Ketika Sally berulang tahun kelima belas, ayahnya memberinya lipstik merah, ibunya marah dan sampai melemparkan gelas anggur ke ayahnya.
Di masa kecilnya, Sally merasa sedih. Laci meja rias ibunya penuh dengan kosmetik berwarna-warni, dan lemari pakaiannya berisi gaun dan sepatu mahal yang tidak diketahui dari mana uangnya berasal.
‘Mengapa ibu bersikap seperti itu padaku?’
Dia ingin bertanya, tapi ibunya sudah tiada. Apa pun alasannya, fakta bahwa ibunya adalah seorang revolusioner yang hebat tidak berubah.
‘Kau juga seorang revolusioner yang hebat.’
Sally menatap pantulan dirinya di kaca dan tersenyum tipis. Dia menyisir rambutnya yang sedikit kusut karena mengendarai sepeda dan berkata dalam hati.
Ini jalan yang kupilih.
***
Mobil sedan yang meninggalkan markas barat Winsford dan melaju menuju Gerbon dipenuhi keheningan yang berat. Keheningan itu dipecahkan oleh suara rendah yang diiringi tawa.
“Nanti tinggal tulang belulang saja.”
Leon menoleh dari jendela ke arah atasannya, Kolonel Humphrey, yang duduk di kursi sampingnya.
Tidak perlu bertanya siapa yang dimaksud. Di benak Leon, Komandan Barat sudah terlihat kurus kering dan berteriak-teriak marah di tempat kejadian penyerangan Gerbon.
“Menurunkan berat badan secukupnya itu baik untuk kesehatan.”
“Kalau bisa hidup lama, sih.”
Hanya karena sopir dan stafnya terungkap sebagai mata-mata pemberontak saja, jalan Komandan sudah berada di ujung jurang.
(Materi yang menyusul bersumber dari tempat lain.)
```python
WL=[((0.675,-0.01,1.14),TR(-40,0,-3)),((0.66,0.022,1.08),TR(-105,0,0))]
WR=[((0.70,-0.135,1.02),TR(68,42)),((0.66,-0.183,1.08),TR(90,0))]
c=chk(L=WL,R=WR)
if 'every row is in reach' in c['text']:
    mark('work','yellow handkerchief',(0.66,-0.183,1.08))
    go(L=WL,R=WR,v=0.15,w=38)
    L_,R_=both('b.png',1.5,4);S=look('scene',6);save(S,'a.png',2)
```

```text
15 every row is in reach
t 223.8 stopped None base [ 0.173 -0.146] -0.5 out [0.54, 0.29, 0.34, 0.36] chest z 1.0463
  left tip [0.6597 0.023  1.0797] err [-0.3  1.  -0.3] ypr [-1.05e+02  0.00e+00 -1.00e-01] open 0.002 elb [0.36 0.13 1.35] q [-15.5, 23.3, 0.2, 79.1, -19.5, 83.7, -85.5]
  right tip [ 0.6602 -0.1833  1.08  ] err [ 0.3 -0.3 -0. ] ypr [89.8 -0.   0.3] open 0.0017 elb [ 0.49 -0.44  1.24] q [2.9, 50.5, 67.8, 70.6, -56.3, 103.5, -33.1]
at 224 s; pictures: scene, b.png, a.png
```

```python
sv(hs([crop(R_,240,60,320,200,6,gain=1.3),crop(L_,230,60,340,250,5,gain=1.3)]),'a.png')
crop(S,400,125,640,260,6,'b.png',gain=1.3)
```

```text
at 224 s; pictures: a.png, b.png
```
Namun, di tengah perjalanan mengantar salah satu mata-mata itu ke kamp tahanan, mereka diserang oleh pemberontak dan kehilangan mata-mata itu. Tidak hanya itu, pasukan pengawal juga mengalami korban jiwa. Jika Komandan dipanggil kembali ke Wangdu, hukuman yang akan diterimanya akan berlipat ganda.
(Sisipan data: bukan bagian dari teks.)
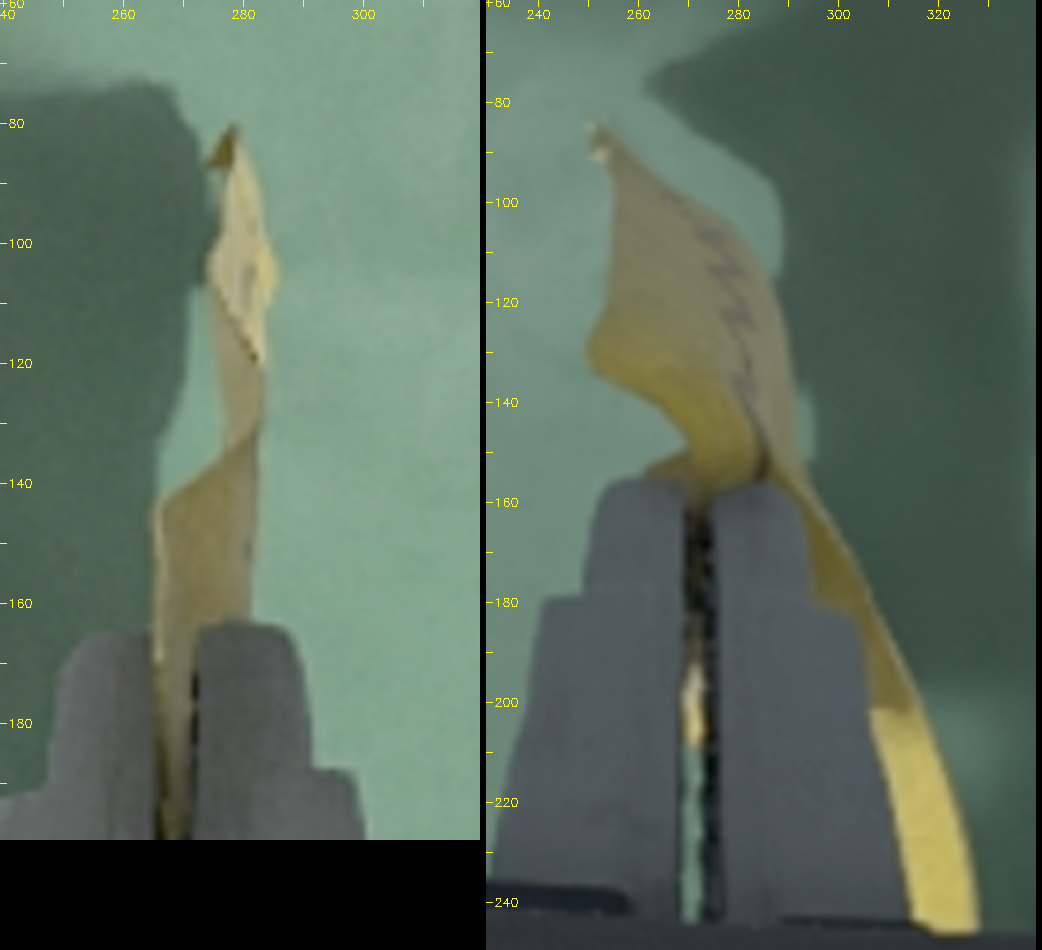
Komandan adalah orang yang kehilangan rasa hormat dan martabat sebagai seorang prajurit, dan hanya tersisa keserakahannya. Leon selalu merasa jijik padanya, tapi sekarang dia merasa kasihan.
“Wajah Harris juga layak dilihat.”
Kolonel itu tertawa sambil menyebutkan komandan pasukan pengawal. Badan Intelijen yang dipimpin Kolonel tidak bertanggung jawab atas kejadian ini, jadi dia bisa tertawa seolah-olah itu bukan urusannya.
Tapi benarkah itu bukan urusannya?
Leon menatap tajam ke belakang kepala Letnan Campbell yang duduk di kursi penumpang depan.
Bagaimana dia tahu tujuannya adalah Gerbon?
Mereka tidak mengirim orang untuk mengikuti mobil pengawal. Mereka menunggu di pinggiran Gerbon dan menyerang mobil pengawal. Serangan itu terorganisir dan terencana dengan matang. Artinya, mereka sudah tahu kapan mobil pengawal akan berangkat.
Informasi bocor dari suatu tempat.
Mungkin ini bukan yang pertama kali. Beberapa bulan yang lalu, seorang mata-mata ganda yang mereka lepas hanya bertahan selama dua hari sebelum dibunuh. Kecurigaan berubah menjadi kepastian.
Tentu saja, informasi itu mungkin bocor dari pasukan pengawal atau bagian lain dari markas.
‘Tapi bagaimana jika tidak?’
Jika orang di bawah komandonya yang membocorkan informasi, jalannya juga akan berada di ujung jurang.
‘Tidak mungkin.’
Dia tidak sepolos itu untuk berharap saja. Dia harus mencari tahu sendiri sebelum atasannya menemukannya. Dia harus bertanya apakah anak buahnya yang membocorkan informasi dan mengubur mayat pengkhianat itu di suatu tempat.
‘Campbell?’
Leon mengalihkan pandangannya yang tajam dari belakang kepala Campbell.
Tidak mungkin dia.
Keluarga Campbell telah menjadi pengikut keluarga Winston selama ratusan tahun. Sekarang, setelah status pengikut menghilang, mereka menjalankan bisnis militer dengan bantuan keluarga Winston. Jadi, Letnan Campbell adalah anjing yang dikirim oleh keluarga Campbell untuk dikerahkan oleh Leon sesuka hatinya.
‘Aku harus memberikan perintah.’
Dia berencana untuk memberikan perintah kepada Campbell secara diam-diam setelah mereka tiba di Gerbon dan Kolonel pergi. Dia akan meminta Campbell untuk menyelidiki secara menyeluruh tentang kegiatan terbaru dari Badan Intelijen Dalam Negeri yang berada di bawah komandonya dan para prajurit yang ditempatkan di kediaman pribadi keluarga Winston.
‘Dan….’
Leon yang mengalihkan pandangannya ke luar jendela tiba-tiba terbelalak.